We have a uniform fleet of hydraulic fracturing equipment. We designed our equipment to uniform specifications intended specifically for completions work in oil and natural gas basins requiring high levels of pressure, flow rate and sand intensity. The standardized, “plug and play” nature of our fleet provides us with several advantages, including: reduced repair and maintenance costs; reduced inventory costs; the ability to redeploy equipment among operating basins; and reduced complexity in our operations, which improves our safety and operational performance. We believe our technologically advanced fleets are among the most reliable and best performing in the industry with the capabilities to meet the most demanding pressure and flow rate requirements in the field.

 

Our standardized equipment reduces our downtime as our mechanics can quickly and efficiently diagnose and repair our equipment. Our uniform equipment also reduces the amount of inventory we need on hand. We are able to more easily shift fracturing pumps and other equipment among operating areas as needed to take advantage of market conditions and to replace temporarily damaged equipment. This flexibility allows us to target customers that are offering higher prices for our services, regardless of the basins in which they operate. Standardized equipment also reduces the complexity of our operations, which lowers our training costs. Additionally, we believe our industry-leading safety record is partly attributable to the standardization of our equipment, which makes it easier for mechanics and equipment operators to identify and diagnose problems with equipment before they become safety hazards.

 

Safety leader

 

Safety is at the core of our operations.

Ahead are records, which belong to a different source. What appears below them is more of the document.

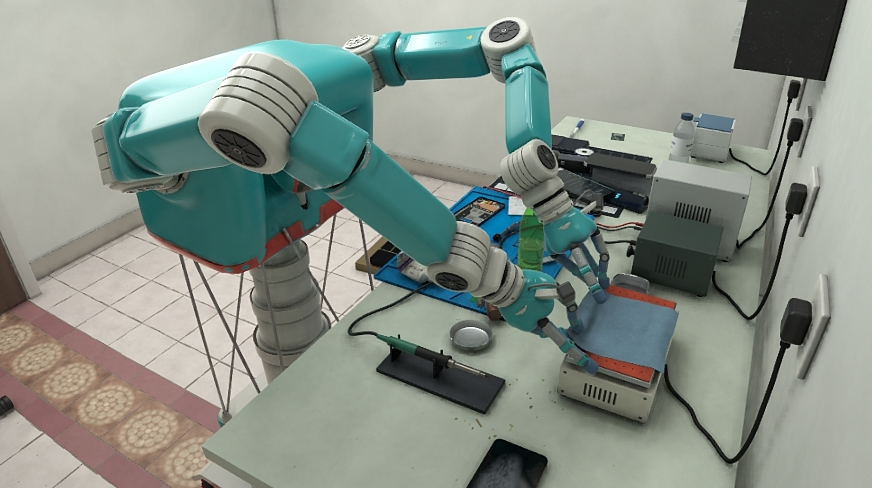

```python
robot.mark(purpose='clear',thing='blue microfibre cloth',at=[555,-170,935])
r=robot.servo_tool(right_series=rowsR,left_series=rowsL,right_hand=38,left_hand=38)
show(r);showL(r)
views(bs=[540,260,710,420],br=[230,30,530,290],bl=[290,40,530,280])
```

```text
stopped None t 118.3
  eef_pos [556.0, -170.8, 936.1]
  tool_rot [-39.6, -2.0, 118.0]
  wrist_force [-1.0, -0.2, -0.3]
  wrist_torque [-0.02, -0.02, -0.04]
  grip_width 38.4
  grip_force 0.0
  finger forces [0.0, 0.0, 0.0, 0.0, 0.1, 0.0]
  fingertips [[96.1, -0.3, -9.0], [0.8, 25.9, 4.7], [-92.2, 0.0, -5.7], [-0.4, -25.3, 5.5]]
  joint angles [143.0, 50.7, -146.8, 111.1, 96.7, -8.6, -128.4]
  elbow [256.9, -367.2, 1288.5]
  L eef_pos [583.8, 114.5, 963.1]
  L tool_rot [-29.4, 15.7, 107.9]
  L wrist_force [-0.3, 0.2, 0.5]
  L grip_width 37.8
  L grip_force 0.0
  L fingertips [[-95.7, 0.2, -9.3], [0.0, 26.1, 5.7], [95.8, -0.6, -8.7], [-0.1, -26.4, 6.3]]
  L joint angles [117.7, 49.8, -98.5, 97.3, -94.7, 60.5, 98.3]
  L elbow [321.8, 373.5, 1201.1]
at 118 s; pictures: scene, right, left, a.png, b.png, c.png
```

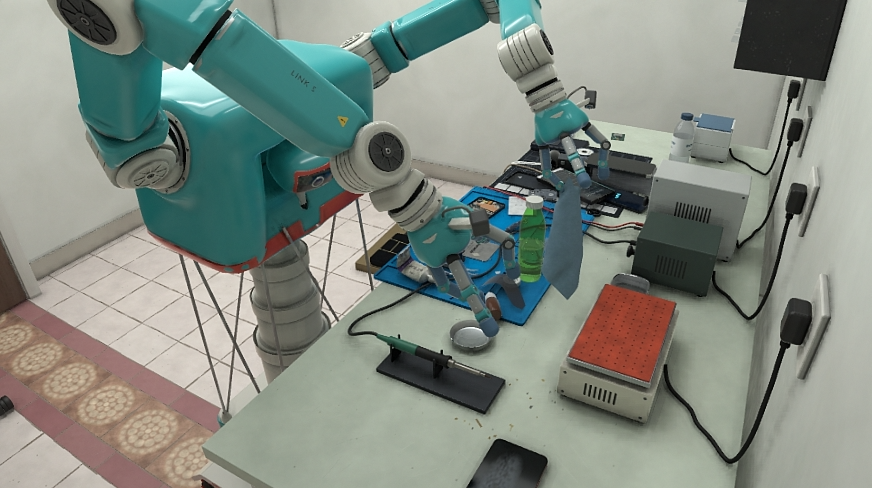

Our safety record for 2016 was the best in our history and we believe significantly better than our industry peer group, based on data provided by reports of the U.S. Bureau of Labor Statistics from 2011 through 2016. For the past three years, we believe our total recordable incident rate was less than half of the industry average. During the first quarter of 2017, we reached a milestone of over 10 million man-hours without a lost time incident. Many of our customers impose minimum safety requirements on their suppliers of hydraulic fracturing services, and some of our competitors are not permitted to bid on work for certain customers because they do not meet those customers’ minimum safety requirements. Because safety is important to our customers, our safety score helps our commercial team to win business from our customers. Our safety focus is also a morale benefit for our crews, which enhances our employee retention rates. Finally, we believe that continually searching for ways to make our operations safer is the right thing to do for our employees and our customers.

 

Experienced management and operating team

 

During the downturn, our management team focused on reducing costs, increasing operating efficiency and differentiating ourselves through innovation. The team has an extensive and diverse skill set, with an average of over 23 years of professional experience. Our operational and commercial executives have a deep understanding of unconventional resource formations, with an average of approximately 31 years of oil and natural gas industry experience. In addition, as a result of our pure-play focus on hydraulic fracturing and dedicated fleet strategy, our operations teams have extensive knowledge of the geographies in which we operate as well as the technical specifications and other requirements of our customers. We believe this knowledge and experience allows us to service a variety of E&P companies across different basins efficiently and safely.

 

Our Strategy

 

Our primary business objective is to be the largest pure-play provider of hydraulic fracturing services within U.S. unconventional resource basins. We intend to achieve this objective through the following strategies:

 

Capitalize on expected recovery and demand for our services

 

As demand for oilfield services in the United States recovers, the hydraulic fracturing sector is expected to grow significantly. We believe that the cost per barrel of oil from unconventional onshore production is one of the lowest in the United States, and, as a result, E&P capital has shifted towards this type of production. Industry reports have forecasted that the number of horizontal wells drilled in the United States will increase at a compound annual growth rate, or CAGR, of 20.7% from 2016 through 2020. In addition, the sand utilized in the completion of a horizontal well has more than doubled since 2014 as operators continue to innovate to find the optimal job design. As one of the largest hydraulic fracturing service providers in North America, we believe we are well positioned to capitalize on the continued increase in the onshore oil and natural gas exploration and production market.

 

We have 1.6 million total hydraulic horsepower across 32 total fleets, with 27 fleets active as of December 31, 2017. A surge in demand for our services led us to reactivate 10 fleets since the beginning of 2017. We are in the process of activating additional fleets based on continued customer interest, and we believe all of this equipment can be returned to service within nine months, if market conditions require. We estimate the average cost to reactivate our inactive fleets to be approximately $6.9 million per fleet, which includes capital expenditures, repairs charged as operating expenses, labor costs and other operating expenses.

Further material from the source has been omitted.